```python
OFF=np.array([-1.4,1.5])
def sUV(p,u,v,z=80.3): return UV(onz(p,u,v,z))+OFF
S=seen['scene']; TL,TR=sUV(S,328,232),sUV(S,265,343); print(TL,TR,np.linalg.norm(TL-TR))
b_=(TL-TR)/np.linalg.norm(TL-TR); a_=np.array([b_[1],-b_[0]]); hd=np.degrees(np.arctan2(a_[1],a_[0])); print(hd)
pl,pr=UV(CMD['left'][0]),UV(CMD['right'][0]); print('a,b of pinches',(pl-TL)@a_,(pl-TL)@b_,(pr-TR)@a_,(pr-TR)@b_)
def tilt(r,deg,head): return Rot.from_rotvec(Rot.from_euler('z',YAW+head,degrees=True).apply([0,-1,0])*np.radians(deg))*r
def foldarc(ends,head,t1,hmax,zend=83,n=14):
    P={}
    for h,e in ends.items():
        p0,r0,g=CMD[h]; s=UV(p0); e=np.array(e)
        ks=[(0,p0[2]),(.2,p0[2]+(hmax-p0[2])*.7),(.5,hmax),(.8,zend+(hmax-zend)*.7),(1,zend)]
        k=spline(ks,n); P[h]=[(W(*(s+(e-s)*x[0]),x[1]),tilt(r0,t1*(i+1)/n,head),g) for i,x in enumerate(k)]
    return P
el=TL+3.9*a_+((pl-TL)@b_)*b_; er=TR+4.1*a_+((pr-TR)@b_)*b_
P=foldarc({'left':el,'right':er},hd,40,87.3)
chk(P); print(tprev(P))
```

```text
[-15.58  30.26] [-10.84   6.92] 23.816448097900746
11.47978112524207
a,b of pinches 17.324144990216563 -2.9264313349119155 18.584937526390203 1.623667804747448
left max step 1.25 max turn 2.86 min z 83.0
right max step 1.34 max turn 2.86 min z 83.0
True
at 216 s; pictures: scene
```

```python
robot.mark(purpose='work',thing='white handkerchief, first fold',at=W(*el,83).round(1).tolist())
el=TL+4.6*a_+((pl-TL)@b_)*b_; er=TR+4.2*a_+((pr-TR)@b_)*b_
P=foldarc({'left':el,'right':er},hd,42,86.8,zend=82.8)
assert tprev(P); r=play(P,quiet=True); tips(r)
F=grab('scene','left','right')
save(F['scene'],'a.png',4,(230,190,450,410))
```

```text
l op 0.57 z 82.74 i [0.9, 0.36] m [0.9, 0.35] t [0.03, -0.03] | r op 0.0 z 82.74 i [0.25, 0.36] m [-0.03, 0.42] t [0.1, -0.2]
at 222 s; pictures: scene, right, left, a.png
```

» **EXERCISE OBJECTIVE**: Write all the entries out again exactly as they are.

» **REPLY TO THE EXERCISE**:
```python
OFF=np.array([-1.4,1.5])
def sUV(p,u,v,z=80.3): return UV(onz(p,u,v,z))+OFF
S=seen['scene']; TL,TR=sUV(S,328,232),sUV(S,265,343); print(TL,TR,np.linalg.norm(TL-TR))
b_=(TL-TR)/np.linalg.norm(TL-TR); a_=np.array([b_[1],-b_[0]]); hd=np.degrees(np.arctan2(a_[1],a_[0])); print(hd)
pl,pr=UV(CMD['left'][0]),UV(CMD['right'][0]); print('a,b of pinches',(pl-TL)@a_,(pl-TL)@b_,(pr-TR)@a_,(pr-TR)@b_)
def tilt(r,deg,head): return Rot.from_rotvec(Rot.from_euler('z',YAW+head,degrees=True).apply([0,-1,0])*np.radians(deg))*r
def foldarc(ends,head,t1,hmax,zend=83,n=14):
    P={}
    for h,e in ends.items():
        p0,r0,g=CMD[h]; s=UV(p0); e=np.array(e)
        ks=[(0,p0[2]),(.2,p0[2]+(hmax-p0[2])*.7),(.5,hmax),(.8,zend+(hmax-zend)*.7),(1,zend)]
        k=spline(ks,n); P[h]=[(W(*(s+(e-s)*x[0]),x[1]),tilt(r0,t1*(i+1)/n,head),g) for i,x in enumerate(k)]
    return P
el=TL+3.9*a_+((pl-TL)@b_)*b_; er=TR+4.1*a_+((pr-TR)@b_)*b_
P=foldarc({'left':el,'right':er},hd,40,87.3)
chk(P); print(tprev(P))
```

```text
[-15.58  30.26] [-10.84   6.92] 23.816448097900746
11.47978112524207
a,b of pinches 17.324144990216563 -2.9264313349119155 18.584937526390203 1.623667804747448
left max step 1.25 max turn 2.86 min z 83.0
right max step 1.34 max turn 2.86 min z 83.0
True
at 216 s; pictures: scene
```

```python
robot.mark(purpose='work',thing='white handkerchief, first fold',at=W(*el,83).round(1).tolist())
el=TL+4.6*a_+((pl-TL)@b_)*b_; er=TR+4.2*a_+((pr-TR)@b_)*b_
P=foldarc({'left':el,'right':er},hd,42,86.8,zend=82.8)
assert tprev(P); r=play(P,quiet=True); tips(r)
F=grab('scene','left','right')
save(F['scene'],'a.png',4,(230,190,450,410))
```

```text
l op 0.57 z 82.74 i [0.9, 0.36] m [0.9, 0.35] t [0.03, -0.03] | r op 0.0 z 82.74 i [0.25, 0.36] m [-0.03, 0.42] t [0.1, -0.2]
at 222 s; pictures: scene, right, left, a.png
```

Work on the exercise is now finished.